So i worked with veterans for a few years.
To me, John is absolutely reminiscent of a lot of the… slightly scarier vets?
Like he absolutely is hyper vigilant
Like… people only picture that as like scared and eyes darting all over the place, panicky, but … it also manifests in a much… slower… more deliberate way of looking around. Walking into a room and taking a quick scan of it to pick out the best way to escape, the most likely looking people to start trouble, mood of the room so you know if you need to play it cool.
So he walks through the door, quick glare at everyone, then a forced smile as he loosens his posture and plays it cool. But the SECOND anything starts turning he isn’t remotely startled, just moves right towards that stack of beer bottles he noticed on his way in, palms it and positions himself where he needs to be in order to take someone out. When the situation cools he’s reluctant to put the bottle down, but he does it anyways. Either spends the rest of the evening hovering near the bottles or else purposely stays away from them, while being incredibly aware of how far away they are.

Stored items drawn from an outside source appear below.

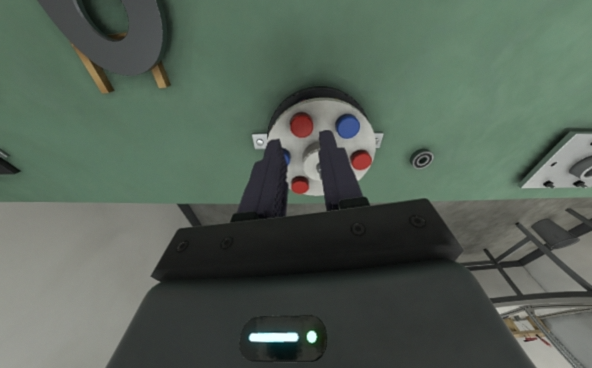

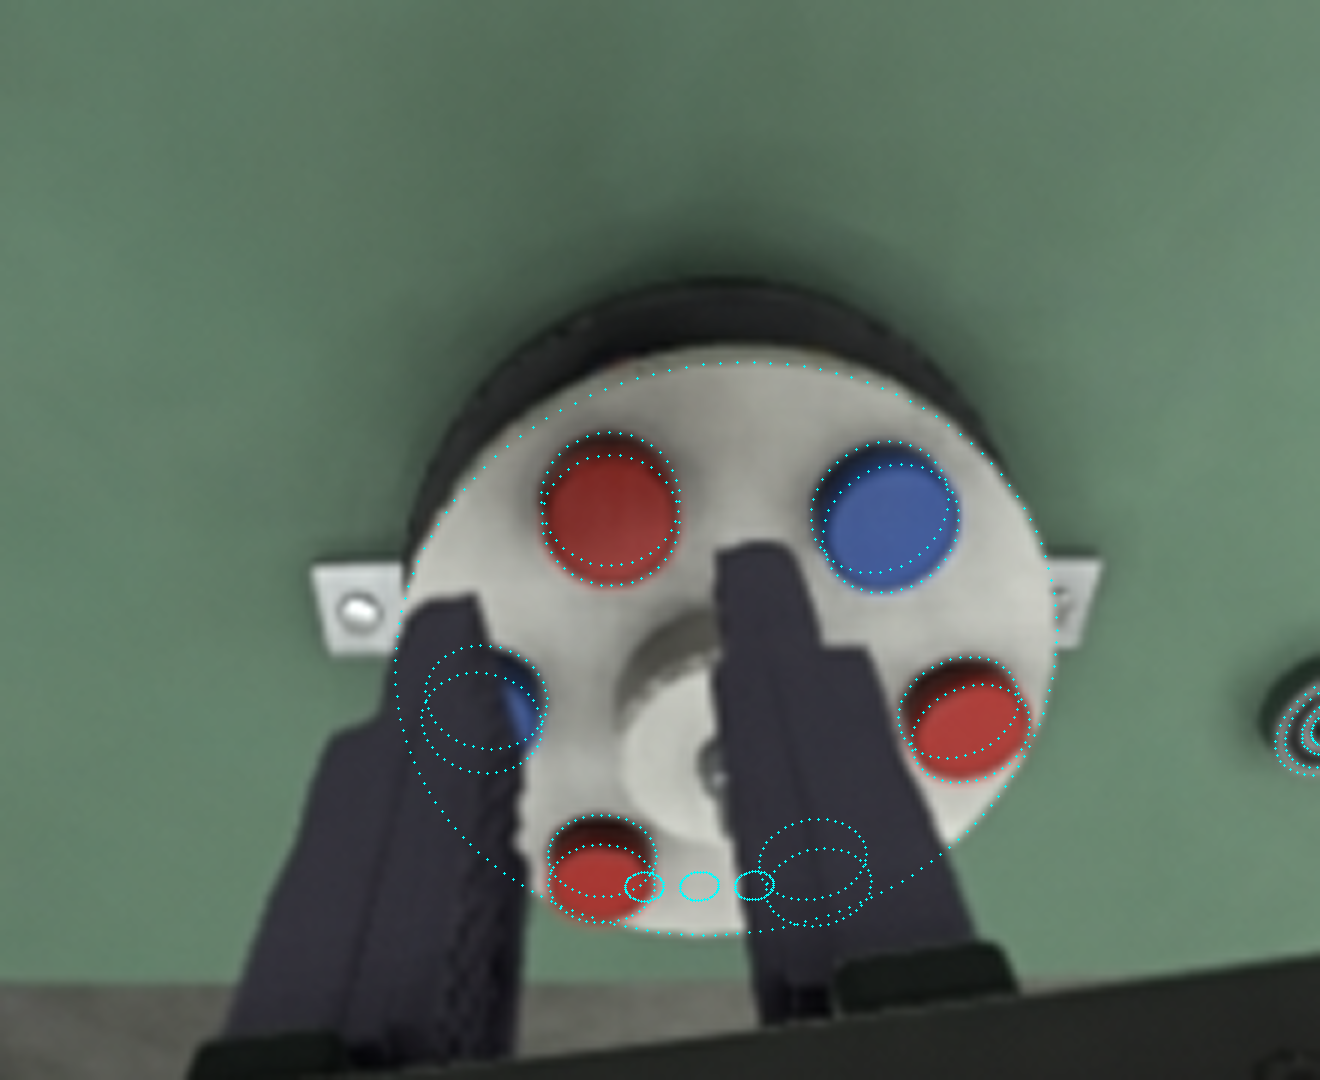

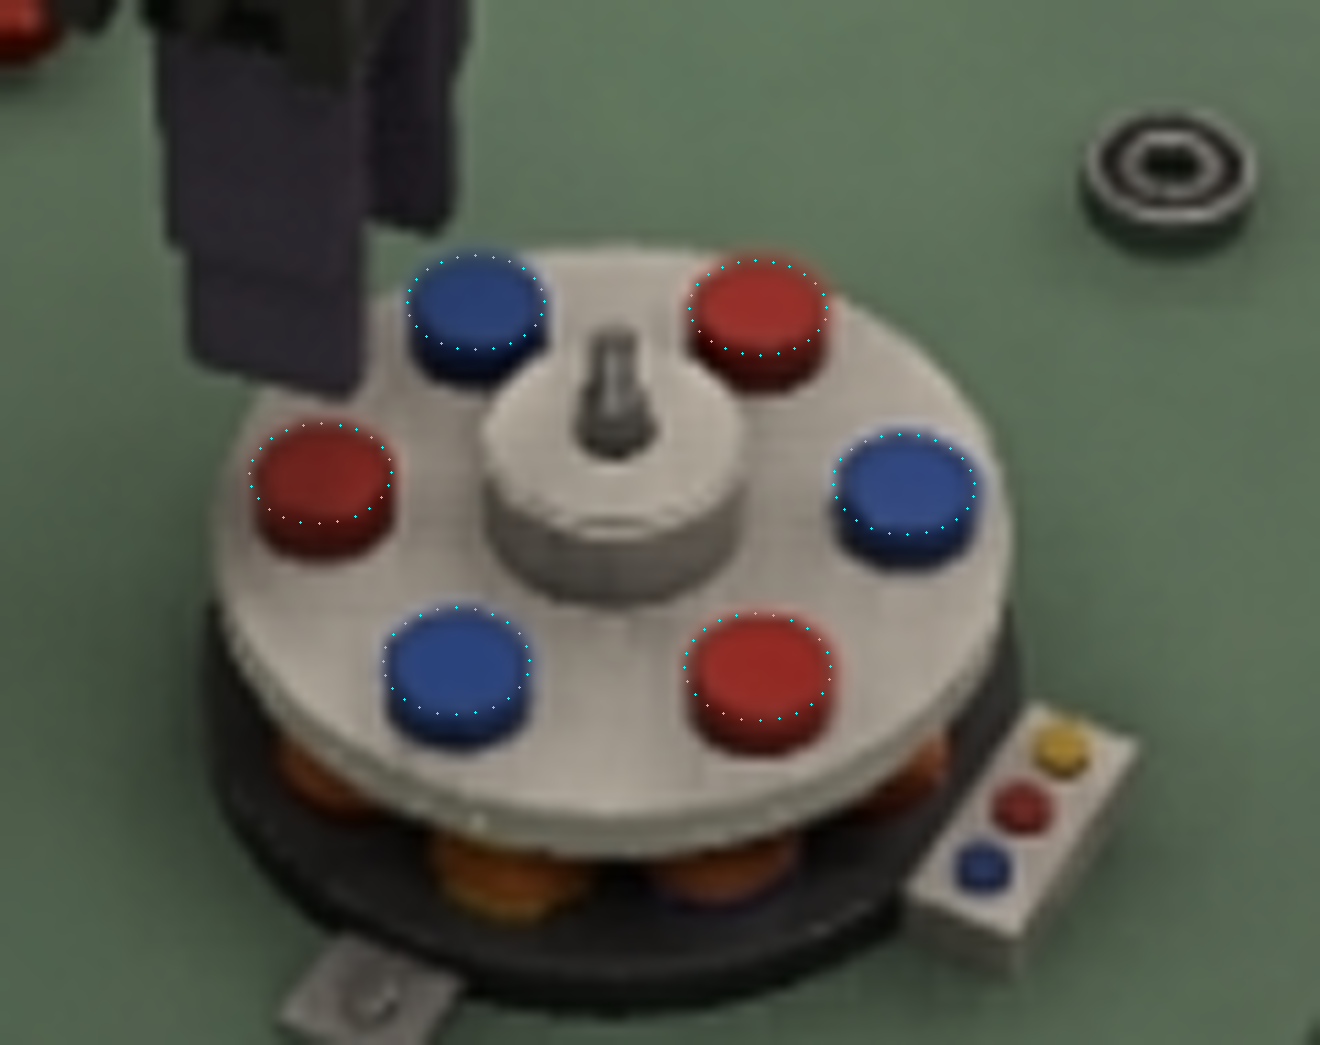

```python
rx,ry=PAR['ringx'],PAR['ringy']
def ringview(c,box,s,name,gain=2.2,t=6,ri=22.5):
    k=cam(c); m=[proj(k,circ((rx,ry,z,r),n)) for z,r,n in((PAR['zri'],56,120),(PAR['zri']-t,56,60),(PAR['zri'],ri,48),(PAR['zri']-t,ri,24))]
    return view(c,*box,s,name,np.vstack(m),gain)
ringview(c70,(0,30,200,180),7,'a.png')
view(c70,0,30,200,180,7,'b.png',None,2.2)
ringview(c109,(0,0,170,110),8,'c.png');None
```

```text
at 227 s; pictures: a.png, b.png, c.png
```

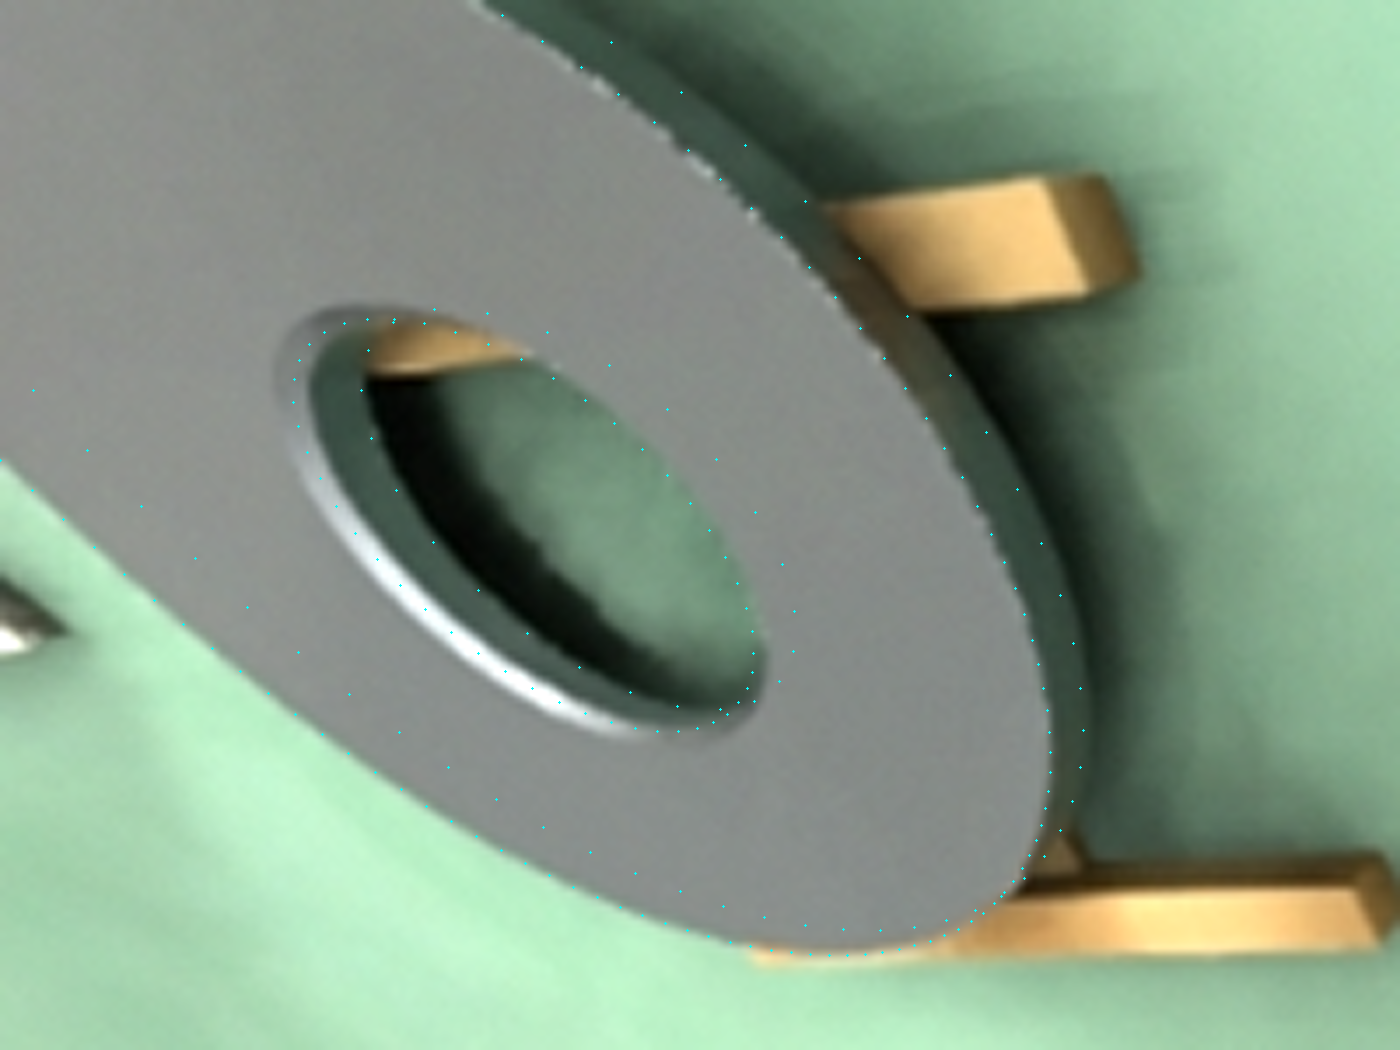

JOhn’s the type of vet that seems pretty much to be fine, but his family will say hes secretive and more intense than he used to be.
John is the kind that stays completely calm and quiet while someone yells at him, but everything in the set of his jaw and the way he’s shifted his balance, screams out silently ‘please give me a reason, any reason, you have no idea who you’re picking a fight with’
i ADORE john but anytime i see a fic where he is nothing but sweet and understanding, all i can think is how much, to me, JOhn is playing the role of a civilian. He knows how to do it, and most people probably think he plays it flawlessly.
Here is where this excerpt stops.